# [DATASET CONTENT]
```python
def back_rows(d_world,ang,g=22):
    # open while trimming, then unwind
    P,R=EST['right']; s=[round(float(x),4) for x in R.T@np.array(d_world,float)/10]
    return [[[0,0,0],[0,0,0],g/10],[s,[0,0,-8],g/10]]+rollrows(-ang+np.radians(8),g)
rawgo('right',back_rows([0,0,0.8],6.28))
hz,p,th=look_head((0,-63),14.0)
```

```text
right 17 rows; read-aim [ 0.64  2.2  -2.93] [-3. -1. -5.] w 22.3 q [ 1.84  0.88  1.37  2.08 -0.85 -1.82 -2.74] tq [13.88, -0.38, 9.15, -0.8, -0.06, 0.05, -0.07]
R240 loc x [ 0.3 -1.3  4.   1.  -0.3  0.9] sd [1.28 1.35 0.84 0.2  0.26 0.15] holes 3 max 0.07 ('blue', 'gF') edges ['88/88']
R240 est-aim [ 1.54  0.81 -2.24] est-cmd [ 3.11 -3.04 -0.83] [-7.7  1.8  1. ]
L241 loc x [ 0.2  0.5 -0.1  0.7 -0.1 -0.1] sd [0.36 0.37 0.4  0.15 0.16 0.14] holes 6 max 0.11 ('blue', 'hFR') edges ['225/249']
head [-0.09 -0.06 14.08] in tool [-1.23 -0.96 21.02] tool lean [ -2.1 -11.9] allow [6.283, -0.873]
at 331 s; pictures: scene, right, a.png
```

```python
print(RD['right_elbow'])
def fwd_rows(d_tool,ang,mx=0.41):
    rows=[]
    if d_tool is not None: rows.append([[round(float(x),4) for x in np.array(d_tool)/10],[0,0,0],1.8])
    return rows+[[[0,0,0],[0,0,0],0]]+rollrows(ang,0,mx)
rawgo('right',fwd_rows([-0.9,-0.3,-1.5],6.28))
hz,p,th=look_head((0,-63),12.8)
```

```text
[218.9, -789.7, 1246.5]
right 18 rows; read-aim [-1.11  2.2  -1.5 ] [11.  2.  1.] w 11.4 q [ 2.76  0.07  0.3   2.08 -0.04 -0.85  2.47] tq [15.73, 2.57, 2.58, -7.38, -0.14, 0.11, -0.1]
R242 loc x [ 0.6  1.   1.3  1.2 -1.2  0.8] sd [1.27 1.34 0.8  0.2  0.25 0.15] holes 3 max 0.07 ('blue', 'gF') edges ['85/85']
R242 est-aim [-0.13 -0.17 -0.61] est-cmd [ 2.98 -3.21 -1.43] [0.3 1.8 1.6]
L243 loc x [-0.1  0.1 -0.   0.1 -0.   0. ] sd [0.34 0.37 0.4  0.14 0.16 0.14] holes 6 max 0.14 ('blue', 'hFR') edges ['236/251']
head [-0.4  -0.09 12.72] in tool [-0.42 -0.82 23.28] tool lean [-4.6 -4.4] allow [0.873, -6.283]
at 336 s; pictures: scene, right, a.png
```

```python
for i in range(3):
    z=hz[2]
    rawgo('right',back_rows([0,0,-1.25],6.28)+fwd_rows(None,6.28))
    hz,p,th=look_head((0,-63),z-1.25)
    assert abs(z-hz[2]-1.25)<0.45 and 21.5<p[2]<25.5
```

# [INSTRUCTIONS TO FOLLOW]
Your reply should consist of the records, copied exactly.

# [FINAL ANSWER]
```python
def back_rows(d_world,ang,g=22):
    # open while trimming, then unwind
    P,R=EST['right']; s=[round(float(x),4) for x in R.T@np.array(d_world,float)/10]
    return [[[0,0,0],[0,0,0],g/10],[s,[0,0,-8],g/10]]+rollrows(-ang+np.radians(8),g)
rawgo('right',back_rows([0,0,0.8],6.28))
hz,p,th=look_head((0,-63),14.0)
```

```text
right 17 rows; read-aim [ 0.64  2.2  -2.93] [-3. -1. -5.] w 22.3 q [ 1.84  0.88  1.37  2.08 -0.85 -1.82 -2.74] tq [13.88, -0.38, 9.15, -0.8, -0.06, 0.05, -0.07]
R240 loc x [ 0.3 -1.3  4.   1.  -0.3  0.9] sd [1.28 1.35 0.84 0.2  0.26 0.15] holes 3 max 0.07 ('blue', 'gF') edges ['88/88']
R240 est-aim [ 1.54  0.81 -2.24] est-cmd [ 3.11 -3.04 -0.83] [-7.7  1.8  1. ]
L241 loc x [ 0.2  0.5 -0.1  0.7 -0.1 -0.1] sd [0.36 0.37 0.4  0.15 0.16 0.14] holes 6 max 0.11 ('blue', 'hFR') edges ['225/249']
head [-0.09 -0.06 14.08] in tool [-1.23 -0.96 21.02] tool lean [ -2.1 -11.9] allow [6.283, -0.873]
at 331 s; pictures: scene, right, a.png
```

```python
print(RD['right_elbow'])
def fwd_rows(d_tool,ang,mx=0.41):
    rows=[]
    if d_tool is not None: rows.append([[round(float(x),4) for x in np.array(d_tool)/10],[0,0,0],1.8])
    return rows+[[[0,0,0],[0,0,0],0]]+rollrows(ang,0,mx)
rawgo('right',fwd_rows([-0.9,-0.3,-1.5],6.28))
hz,p,th=look_head((0,-63),12.8)
```

```text
[218.9, -789.7, 1246.5]
right 18 rows; read-aim [-1.11  2.2  -1.5 ] [11.  2.  1.] w 11.4 q [ 2.76  0.07  0.3   2.08 -0.04 -0.85  2.47] tq [15.73, 2.57, 2.58, -7.38, -0.14, 0.11, -0.1]
R242 loc x [ 0.6  1.   1.3  1.2 -1.2  0.8] sd [1.27 1.34 0.8  0.2  0.25 0.15] holes 3 max 0.07 ('blue', 'gF') edges ['85/85']
R242 est-aim [-0.13 -0.17 -0.61] est-cmd [ 2.98 -3.21 -1.43] [0.3 1.8 1.6]
L243 loc x [-0.1  0.1 -0.   0.1 -0.   0. ] sd [0.34 0.37 0.4  0.14 0.16 0.14] holes 6 max 0.14 ('blue', 'hFR') edges ['236/251']
head [-0.4  -0.09 12.72] in tool [-0.42 -0.82 23.28] tool lean [-4.6 -4.4] allow [0.873, -6.283]
at 336 s; pictures: scene, right, a.png
```

```python
for i in range(3):
    z=hz[2]
    rawgo('right',back_rows([0,0,-1.25],6.28)+fwd_rows(None,6.28))
    hz,p,th=look_head((0,-63),z-1.25)
    assert abs(z-hz[2]-1.25)<0.45 and 21.5<p[2]<25.5
```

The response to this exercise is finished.